The Future of Vaccination in the Old Must Involve Reversal of Immunosenescence

Robust modern forms of vaccination that were developed in the 20th century remain one of the most important forms of medical technology. Infectious diseases are not going away any time soon, and continue to cause a sizable fraction of human mortality, even though that fraction is much reduced in our era. Unfortunately, effective vaccination depends on an effective immune system, and thus vaccines tend to perform increasingly poorly with advancing age.
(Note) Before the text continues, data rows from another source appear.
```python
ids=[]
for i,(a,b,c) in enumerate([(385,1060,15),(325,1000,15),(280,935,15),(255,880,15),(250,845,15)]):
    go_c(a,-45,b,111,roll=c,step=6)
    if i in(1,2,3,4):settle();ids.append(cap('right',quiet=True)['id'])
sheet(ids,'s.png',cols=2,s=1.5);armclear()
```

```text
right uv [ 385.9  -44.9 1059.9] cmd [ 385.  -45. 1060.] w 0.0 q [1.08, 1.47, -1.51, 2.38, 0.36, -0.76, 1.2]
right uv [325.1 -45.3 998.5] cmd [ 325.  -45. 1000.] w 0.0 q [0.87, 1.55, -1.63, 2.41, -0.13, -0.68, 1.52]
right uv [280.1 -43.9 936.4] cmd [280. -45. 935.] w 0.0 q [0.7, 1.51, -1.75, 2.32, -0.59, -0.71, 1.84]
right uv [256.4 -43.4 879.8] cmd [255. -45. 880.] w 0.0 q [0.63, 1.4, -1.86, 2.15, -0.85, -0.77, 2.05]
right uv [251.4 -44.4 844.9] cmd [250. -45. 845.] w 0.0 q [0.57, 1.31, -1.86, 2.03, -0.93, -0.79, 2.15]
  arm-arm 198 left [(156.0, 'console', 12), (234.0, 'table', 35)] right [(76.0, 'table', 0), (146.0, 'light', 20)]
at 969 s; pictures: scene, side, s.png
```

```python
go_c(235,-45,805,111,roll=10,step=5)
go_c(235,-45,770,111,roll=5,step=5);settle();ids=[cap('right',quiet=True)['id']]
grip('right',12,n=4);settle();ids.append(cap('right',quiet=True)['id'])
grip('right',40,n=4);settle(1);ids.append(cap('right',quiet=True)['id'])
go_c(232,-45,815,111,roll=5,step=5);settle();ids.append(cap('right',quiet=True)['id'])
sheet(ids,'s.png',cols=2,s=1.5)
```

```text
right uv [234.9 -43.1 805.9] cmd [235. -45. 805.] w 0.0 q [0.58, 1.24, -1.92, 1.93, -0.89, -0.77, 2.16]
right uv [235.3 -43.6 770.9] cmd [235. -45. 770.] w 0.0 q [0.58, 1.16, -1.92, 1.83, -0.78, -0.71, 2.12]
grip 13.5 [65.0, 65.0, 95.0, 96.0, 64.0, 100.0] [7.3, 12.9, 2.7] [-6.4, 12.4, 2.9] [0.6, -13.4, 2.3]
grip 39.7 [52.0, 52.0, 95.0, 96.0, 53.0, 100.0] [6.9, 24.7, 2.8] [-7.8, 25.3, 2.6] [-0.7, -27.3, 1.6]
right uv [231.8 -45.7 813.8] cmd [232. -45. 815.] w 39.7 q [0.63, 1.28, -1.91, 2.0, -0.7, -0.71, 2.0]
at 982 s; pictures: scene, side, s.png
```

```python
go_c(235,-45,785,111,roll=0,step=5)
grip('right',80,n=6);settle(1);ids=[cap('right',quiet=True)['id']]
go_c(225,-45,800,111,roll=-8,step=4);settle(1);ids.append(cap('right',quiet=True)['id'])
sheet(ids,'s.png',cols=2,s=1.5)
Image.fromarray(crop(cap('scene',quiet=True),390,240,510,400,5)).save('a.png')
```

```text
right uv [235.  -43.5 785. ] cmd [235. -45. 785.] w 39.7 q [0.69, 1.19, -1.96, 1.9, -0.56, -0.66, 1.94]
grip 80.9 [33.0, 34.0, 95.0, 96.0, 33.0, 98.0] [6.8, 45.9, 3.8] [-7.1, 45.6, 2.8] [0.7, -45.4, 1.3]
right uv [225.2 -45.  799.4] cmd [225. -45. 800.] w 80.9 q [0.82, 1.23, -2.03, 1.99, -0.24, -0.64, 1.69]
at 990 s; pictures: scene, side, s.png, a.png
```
As we age our immune system becomes ever less capable, a decline into immunosenescence caused by a range of contributing processes: involution of the thymus, where T cells of the adaptive immune system mature; a growing presence of senescent, exhausted, and malfunctioning immune cells; a shift in cell populations of the bone marrow to produce more myeloid and fewer lymphoid cells; and so forth. As today's open access paper points out, the approach to improving vaccination in the old has long been to find ways to work around the growing incapacity of the aged immune system. Developing better adjuvants to vaccines, for example. This produces only incremental gains. The yearly toll of influenza deaths is much larger than the estimates of prevented deaths due to widespread vaccination. For the 2022-2023 season those numbers show 21,000 estimated deaths versus 3,600 estimated prevented deaths. Most of those deaths are old people, not only less able to defend against an infectious pathogen, but also less able to benefit from va...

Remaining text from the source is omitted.